Step 1: Understanding the Concept:
In a simple harmonic oscillator (SHO) with displacement $x(t) = A \sin(\omega t + \phi)$, the kinetic energy is proportional to the square of the velocity. Squaring a trigonometric function doubles its frequency. Thus, the frequency of kinetic energy oscillation is twice the frequency of the displacement oscillation.
Step 2: Key Formula or Approach:
The angular frequency of kinetic energy oscillation ($\omega_{KE}$) is related to the angular frequency of the SHO ($\omega_{SHO}$) by:
\[ \omega_{KE} = 2 \omega_{SHO} \]
The linear frequency $f$ is related to angular frequency by $f = \frac{\omega}{2\pi}$.
Step 3: Detailed Explanation:
Given $\omega_{KE} = 176$ rad/s.
Using the relation $2 \omega_{SHO} = 176$:
\[ \omega_{SHO} = \frac{176}{2} = 88 \text{ rad/s} \]

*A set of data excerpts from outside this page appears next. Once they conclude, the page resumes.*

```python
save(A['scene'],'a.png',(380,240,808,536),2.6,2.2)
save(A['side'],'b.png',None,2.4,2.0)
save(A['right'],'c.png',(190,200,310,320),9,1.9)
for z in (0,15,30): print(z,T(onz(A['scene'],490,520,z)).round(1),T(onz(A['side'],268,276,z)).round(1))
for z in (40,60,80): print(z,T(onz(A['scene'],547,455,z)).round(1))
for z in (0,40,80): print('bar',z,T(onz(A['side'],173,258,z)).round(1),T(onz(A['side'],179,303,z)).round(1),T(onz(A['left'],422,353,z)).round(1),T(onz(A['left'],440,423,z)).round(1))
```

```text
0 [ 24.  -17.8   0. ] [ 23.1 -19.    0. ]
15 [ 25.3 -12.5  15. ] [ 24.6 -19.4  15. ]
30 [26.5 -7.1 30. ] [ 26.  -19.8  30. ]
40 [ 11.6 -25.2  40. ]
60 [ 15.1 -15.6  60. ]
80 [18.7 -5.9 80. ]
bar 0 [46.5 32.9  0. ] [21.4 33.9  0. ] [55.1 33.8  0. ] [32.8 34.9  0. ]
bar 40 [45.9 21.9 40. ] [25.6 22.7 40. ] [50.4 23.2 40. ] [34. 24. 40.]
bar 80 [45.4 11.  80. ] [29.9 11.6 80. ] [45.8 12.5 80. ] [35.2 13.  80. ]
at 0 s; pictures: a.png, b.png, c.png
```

Now, calculate the linear frequency $f_{SHO}$:
\[ f_{SHO} = \frac{\omega_{SHO}}{2\pi} = \frac{88}{2 \cdot \frac{22}{7}} \]
\[ f_{SHO} = \frac{88 \times 7}{44} = 2 \times 7 = 14 \text{ Hz} \]
Step 4: Final Answer:
The frequency of the simple harmonic oscillator is 14 Hz.